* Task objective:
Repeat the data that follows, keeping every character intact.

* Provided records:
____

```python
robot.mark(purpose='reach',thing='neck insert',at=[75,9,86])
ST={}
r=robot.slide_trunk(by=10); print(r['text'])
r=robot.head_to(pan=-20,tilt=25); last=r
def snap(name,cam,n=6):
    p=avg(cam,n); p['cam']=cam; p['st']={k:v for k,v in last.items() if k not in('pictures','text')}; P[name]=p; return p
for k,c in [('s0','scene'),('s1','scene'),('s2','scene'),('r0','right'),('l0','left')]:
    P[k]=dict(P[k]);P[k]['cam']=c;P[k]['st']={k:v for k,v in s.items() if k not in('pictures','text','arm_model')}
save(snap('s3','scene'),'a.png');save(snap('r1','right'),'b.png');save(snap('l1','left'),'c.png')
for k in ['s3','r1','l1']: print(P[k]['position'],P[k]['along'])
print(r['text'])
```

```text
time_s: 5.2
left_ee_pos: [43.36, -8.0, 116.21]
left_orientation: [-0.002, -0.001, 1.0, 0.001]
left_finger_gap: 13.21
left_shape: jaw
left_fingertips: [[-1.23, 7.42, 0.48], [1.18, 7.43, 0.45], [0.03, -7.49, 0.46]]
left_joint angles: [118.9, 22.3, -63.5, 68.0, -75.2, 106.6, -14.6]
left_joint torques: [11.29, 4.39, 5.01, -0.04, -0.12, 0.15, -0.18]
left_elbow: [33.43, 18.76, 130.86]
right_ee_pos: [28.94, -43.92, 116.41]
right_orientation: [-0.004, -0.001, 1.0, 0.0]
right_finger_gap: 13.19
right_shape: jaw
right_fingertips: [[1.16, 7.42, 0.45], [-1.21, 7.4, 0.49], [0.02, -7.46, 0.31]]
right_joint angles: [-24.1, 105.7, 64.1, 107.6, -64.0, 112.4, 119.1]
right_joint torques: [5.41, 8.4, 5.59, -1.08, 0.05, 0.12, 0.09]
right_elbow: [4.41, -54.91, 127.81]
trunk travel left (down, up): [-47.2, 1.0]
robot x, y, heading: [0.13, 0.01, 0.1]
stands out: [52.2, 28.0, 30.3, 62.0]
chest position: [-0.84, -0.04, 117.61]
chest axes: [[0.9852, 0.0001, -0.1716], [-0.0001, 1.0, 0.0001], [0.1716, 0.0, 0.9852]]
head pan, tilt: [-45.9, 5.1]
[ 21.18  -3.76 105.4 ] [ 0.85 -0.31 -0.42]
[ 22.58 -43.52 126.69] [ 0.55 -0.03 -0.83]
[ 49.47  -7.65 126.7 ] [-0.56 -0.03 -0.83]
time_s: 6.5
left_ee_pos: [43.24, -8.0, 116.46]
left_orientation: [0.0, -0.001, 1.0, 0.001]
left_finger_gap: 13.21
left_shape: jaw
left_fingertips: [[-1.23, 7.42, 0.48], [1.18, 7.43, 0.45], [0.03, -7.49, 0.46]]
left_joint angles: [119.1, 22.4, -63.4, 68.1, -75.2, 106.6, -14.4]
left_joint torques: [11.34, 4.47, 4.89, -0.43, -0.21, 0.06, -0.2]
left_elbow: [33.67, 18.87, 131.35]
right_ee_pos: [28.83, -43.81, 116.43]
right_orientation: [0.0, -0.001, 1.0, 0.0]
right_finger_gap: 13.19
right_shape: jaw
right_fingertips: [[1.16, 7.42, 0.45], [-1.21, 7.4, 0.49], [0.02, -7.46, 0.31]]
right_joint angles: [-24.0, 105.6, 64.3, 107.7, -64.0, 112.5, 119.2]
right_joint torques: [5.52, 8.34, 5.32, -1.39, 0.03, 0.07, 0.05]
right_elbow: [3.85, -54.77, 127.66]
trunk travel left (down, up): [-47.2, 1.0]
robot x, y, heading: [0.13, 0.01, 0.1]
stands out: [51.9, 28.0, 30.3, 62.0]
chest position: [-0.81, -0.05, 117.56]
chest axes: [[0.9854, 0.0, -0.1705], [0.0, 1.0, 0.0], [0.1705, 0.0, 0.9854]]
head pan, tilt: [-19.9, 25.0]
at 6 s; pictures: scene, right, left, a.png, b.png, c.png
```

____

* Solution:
```python
robot.mark(purpose='reach',thing='neck insert',at=[75,9,86])
ST={}
r=robot.slide_trunk(by=10); print(r['text'])
r=robot.head_to(pan=-20,tilt=25); last=r
def snap(name,cam,n=6):
    p=avg(cam,n); p['cam']=cam; p['st']={k:v for k,v in last.items() if k not in('pictures','text')}; P[name]=p; return p
for k,c in [('s0','scene'),('s1','scene'),('s2','scene'),('r0','right'),('l0','left')]:
    P[k]=dict(P[k]);P[k]['cam']=c;P[k]['st']={k:v for k,v in s.items() if k not in('pictures','text','arm_model')}
save(snap('s3','scene'),'a.png');save(snap('r1','right'),'b.png');save(snap('l1','left'),'c.png')
for k in ['s3','r1','l1']: print(P[k]['position'],P[k]['along'])
print(r['text'])
```

```text
time_s: 5.2
left_ee_pos: [43.36, -8.0, 116.21]
left_orientation: [-0.002, -0.001, 1.0, 0.001]
left_finger_gap: 13.21
left_shape: jaw
left_fingertips: [[-1.23, 7.42, 0.48], [1.18, 7.43, 0.45], [0.03, -7.49, 0.46]]
left_joint angles: [118.9, 22.3, -63.5, 68.0, -75.2, 106.6, -14.6]
left_joint torques: [11.29, 4.39, 5.01, -0.04, -0.12, 0.15, -0.18]
left_elbow: [33.43, 18.76, 130.86]
right_ee_pos: [28.94, -43.92, 116.41]
right_orientation: [-0.004, -0.001, 1.0, 0.0]
right_finger_gap: 13.19
right_shape: jaw
right_fingertips: [[1.16, 7.42, 0.45], [-1.21, 7.4, 0.49], [0.02, -7.46, 0.31]]
right_joint angles: [-24.1, 105.7, 64.1, 107.6, -64.0, 112.4, 119.1]
right_joint torques: [5.41, 8.4, 5.59, -1.08, 0.05, 0.12, 0.09]
right_elbow: [4.41, -54.91, 127.81]
trunk travel left (down, up): [-47.2, 1.0]
robot x, y, heading: [0.13, 0.01, 0.1]
stands out: [52.2, 28.0, 30.3, 62.0]
chest position: [-0.84, -0.04, 117.61]
chest axes: [[0.9852, 0.0001, -0.1716], [-0.0001, 1.0, 0.0001], [0.1716, 0.0, 0.9852]]
head pan, tilt: [-45.9, 5.1]
[ 21.18  -3.76 105.4 ] [ 0.85 -0.31 -0.42]
[ 22.58 -43.52 126.69] [ 0.55 -0.03 -0.83]
[ 49.47  -7.65 126.7 ] [-0.56 -0.03 -0.83]
time_s: 6.5
left_ee_pos: [43.24, -8.0, 116.46]
left_orientation: [0.0, -0.001, 1.0, 0.001]
left_finger_gap: 13.21
left_shape: jaw
left_fingertips: [[-1.23, 7.42, 0.48], [1.18, 7.43, 0.45], [0.03, -7.49, 0.46]]
left_joint angles: [119.1, 22.4, -63.4, 68.1, -75.2, 106.6, -14.4]
left_joint torques: [11.34, 4.47, 4.89, -0.43, -0.21, 0.06, -0.2]
left_elbow: [33.67, 18.87, 131.35]
right_ee_pos: [28.83, -43.81, 116.43]
right_orientation: [0.0, -0.001, 1.0, 0.0]
right_finger_gap: 13.19
right_shape: jaw
right_fingertips: [[1.16, 7.42, 0.45], [-1.21, 7.4, 0.49], [0.02, -7.46, 0.31]]
right_joint angles: [-24.0, 105.6, 64.3, 107.7, -64.0, 112.5, 119.2]
right_joint torques: [5.52, 8.34, 5.32, -1.39, 0.03, 0.07, 0.05]
right_elbow: [3.85, -54.77, 127.66]
trunk travel left (down, up): [-47.2, 1.0]
robot x, y, heading: [0.13, 0.01, 0.1]
stands out: [51.9, 28.0, 30.3, 62.0]
chest position: [-0.81, -0.05, 117.56]
chest axes: [[0.9854, 0.0, -0.1705], [0.0, 1.0, 0.0], [0.1705, 0.0, 0.9854]]
head pan, tilt: [-19.9, 25.0]
at 6 s; pictures: scene, right, left, a.png, b.png, c.png
```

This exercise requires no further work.